Sage Therapeutics has announced the discontinuation of dalzanemdor (formerly SAGE-718) development for Huntington's disease (HD) following the Phase 2 DIMENSION study's failure to meet its primary endpoints. The trial aimed to assess the drug's efficacy in improving cognitive impairment associated with HD, a critical unmet need in managing the disease.
The DIMENSION study was a 12-week, randomized, double-blind, placebo-controlled trial involving 189 participants with HD. Participants were administered dalzanemdor to evaluate its impact on cognitive function, measured by tests such as the Symbol Digit Modality Test (SDMT). The SDMT assesses attention, visual processing, working memory, and thinking speed. While dalzanemdor was generally safe and well-tolerated, results indicated no significant cognitive improvements compared to the placebo group.
"Medications targeted at cognitive changes could have a massive benefit for people with HD, such as helping them to maintain work performance and keep their jobs longer, which could expand working years for some people to defray the financial burden of HD," according to HD Buzz.

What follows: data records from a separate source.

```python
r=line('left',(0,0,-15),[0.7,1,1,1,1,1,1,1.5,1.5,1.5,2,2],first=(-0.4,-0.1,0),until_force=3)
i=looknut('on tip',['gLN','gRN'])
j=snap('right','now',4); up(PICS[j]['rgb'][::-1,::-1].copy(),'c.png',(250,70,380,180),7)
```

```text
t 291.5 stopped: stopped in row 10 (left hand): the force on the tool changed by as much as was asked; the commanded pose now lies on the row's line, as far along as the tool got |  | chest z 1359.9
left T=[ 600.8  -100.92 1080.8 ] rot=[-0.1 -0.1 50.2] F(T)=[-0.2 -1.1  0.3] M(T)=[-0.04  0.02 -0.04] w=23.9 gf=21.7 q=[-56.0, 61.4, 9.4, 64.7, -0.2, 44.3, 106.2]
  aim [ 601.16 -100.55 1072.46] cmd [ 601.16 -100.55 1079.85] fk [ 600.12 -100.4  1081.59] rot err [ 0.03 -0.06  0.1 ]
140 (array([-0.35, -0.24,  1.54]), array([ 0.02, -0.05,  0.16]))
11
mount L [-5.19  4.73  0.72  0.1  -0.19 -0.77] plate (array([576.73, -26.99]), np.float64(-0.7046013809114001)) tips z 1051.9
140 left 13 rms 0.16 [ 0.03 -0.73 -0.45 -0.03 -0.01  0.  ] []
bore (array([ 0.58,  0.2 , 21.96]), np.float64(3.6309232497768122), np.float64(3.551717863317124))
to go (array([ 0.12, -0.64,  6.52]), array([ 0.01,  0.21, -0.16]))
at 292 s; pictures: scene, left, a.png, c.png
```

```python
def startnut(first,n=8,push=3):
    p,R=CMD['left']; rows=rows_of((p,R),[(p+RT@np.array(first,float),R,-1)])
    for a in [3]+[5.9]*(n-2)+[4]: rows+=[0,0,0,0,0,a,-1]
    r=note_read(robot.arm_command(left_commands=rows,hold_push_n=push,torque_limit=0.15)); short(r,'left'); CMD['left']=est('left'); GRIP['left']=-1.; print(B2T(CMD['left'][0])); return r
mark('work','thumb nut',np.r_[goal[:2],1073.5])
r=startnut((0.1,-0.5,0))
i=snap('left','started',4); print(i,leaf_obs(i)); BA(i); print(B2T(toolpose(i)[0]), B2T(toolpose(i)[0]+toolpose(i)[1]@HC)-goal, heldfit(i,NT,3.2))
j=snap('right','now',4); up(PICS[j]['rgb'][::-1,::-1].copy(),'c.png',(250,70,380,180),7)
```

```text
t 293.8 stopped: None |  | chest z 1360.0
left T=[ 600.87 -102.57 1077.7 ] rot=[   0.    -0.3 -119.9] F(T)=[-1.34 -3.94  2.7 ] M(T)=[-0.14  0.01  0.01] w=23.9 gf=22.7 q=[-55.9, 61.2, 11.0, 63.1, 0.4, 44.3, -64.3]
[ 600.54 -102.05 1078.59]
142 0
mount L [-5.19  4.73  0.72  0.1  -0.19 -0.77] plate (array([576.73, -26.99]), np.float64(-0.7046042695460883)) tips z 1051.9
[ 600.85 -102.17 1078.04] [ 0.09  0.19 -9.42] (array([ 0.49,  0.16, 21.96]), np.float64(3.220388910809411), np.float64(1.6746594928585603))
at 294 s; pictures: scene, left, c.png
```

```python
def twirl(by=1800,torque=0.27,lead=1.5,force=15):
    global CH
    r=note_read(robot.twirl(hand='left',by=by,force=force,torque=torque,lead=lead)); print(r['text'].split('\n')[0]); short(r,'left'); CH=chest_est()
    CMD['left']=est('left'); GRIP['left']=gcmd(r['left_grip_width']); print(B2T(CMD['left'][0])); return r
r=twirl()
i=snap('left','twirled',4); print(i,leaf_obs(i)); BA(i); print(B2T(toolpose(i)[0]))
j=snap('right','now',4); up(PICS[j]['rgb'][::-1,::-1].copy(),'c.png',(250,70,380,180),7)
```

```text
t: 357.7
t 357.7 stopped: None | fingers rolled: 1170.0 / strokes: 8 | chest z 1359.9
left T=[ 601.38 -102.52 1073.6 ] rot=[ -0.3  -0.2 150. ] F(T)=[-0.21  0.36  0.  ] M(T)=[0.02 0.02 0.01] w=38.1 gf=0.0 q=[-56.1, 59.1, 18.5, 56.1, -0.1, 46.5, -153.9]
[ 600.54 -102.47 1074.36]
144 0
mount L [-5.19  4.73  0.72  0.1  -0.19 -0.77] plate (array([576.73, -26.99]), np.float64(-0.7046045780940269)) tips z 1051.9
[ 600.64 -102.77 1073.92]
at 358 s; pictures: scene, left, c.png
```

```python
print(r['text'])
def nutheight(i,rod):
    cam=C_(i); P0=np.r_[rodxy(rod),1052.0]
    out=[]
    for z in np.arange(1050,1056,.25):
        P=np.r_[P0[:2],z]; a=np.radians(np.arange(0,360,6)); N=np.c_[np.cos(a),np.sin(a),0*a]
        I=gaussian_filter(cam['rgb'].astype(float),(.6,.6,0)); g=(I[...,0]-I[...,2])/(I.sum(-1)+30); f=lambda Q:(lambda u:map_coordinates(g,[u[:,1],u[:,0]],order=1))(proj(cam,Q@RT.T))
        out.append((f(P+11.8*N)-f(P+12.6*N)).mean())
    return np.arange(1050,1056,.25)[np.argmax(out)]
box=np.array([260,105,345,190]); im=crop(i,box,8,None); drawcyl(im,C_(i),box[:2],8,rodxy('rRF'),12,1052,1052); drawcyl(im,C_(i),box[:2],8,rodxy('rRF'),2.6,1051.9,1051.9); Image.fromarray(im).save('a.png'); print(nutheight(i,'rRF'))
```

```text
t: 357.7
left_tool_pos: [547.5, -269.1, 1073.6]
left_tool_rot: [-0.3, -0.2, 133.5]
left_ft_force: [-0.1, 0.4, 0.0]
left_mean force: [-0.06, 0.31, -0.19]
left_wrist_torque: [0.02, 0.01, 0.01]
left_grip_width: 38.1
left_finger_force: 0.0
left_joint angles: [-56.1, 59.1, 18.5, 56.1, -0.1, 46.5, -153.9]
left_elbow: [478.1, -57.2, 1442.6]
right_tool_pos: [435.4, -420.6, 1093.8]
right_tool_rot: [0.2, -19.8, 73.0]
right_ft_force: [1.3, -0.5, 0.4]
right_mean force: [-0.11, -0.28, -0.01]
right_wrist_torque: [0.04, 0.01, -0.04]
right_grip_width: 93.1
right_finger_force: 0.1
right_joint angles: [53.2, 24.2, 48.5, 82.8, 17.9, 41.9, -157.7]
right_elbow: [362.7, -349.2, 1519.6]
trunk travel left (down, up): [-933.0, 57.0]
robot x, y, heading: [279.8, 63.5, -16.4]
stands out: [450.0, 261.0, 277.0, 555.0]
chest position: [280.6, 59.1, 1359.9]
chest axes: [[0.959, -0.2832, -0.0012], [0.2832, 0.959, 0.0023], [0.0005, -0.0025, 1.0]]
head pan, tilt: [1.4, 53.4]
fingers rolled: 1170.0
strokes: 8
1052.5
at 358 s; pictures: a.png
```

Previously, dalzanemdor had also failed to meet clinical endpoints in trials for Parkinson's and Alzheimer's diseases. These trials showed that participants taking dalzanemdor did not have meaningful differences in thinking tests compared to those on a placebo.
Despite this setback, researchers emphasize the importance of the data collected during the DIMENSION trial. The data can provide valuable insights into the cognitive changes associated with HD progression and inform the design of future clinical trials and drug development strategies. The use of cognitive assessment tools like the HD-CAB and SDMT in trials like DIMENSION demonstrates the feasibility of objectively measuring cognitive changes in HD patients.
There are over 60 companies working in the HD space right now. There are 13 clinical studies currently recruiting for HD and many more are being planned. We heard very positive clinical trial updates from four companies just this year for potential disease-modifying drugs.
While the discontinuation of dalzanemdor is disappointing for the HD community, it underscores the challenges in developing effective treatments for cognitive impairment in neurodegenerative diseases. The Huntington’s Disease Society of America (HDSA) hosted a recent meeting with the US Food and Drug Administration (FDA), highlighting the urgent need for therapies addressing cognitive symptoms in HD. The HD community remains committed to supporting ongoing research efforts and advocating for the development of innovative treatments.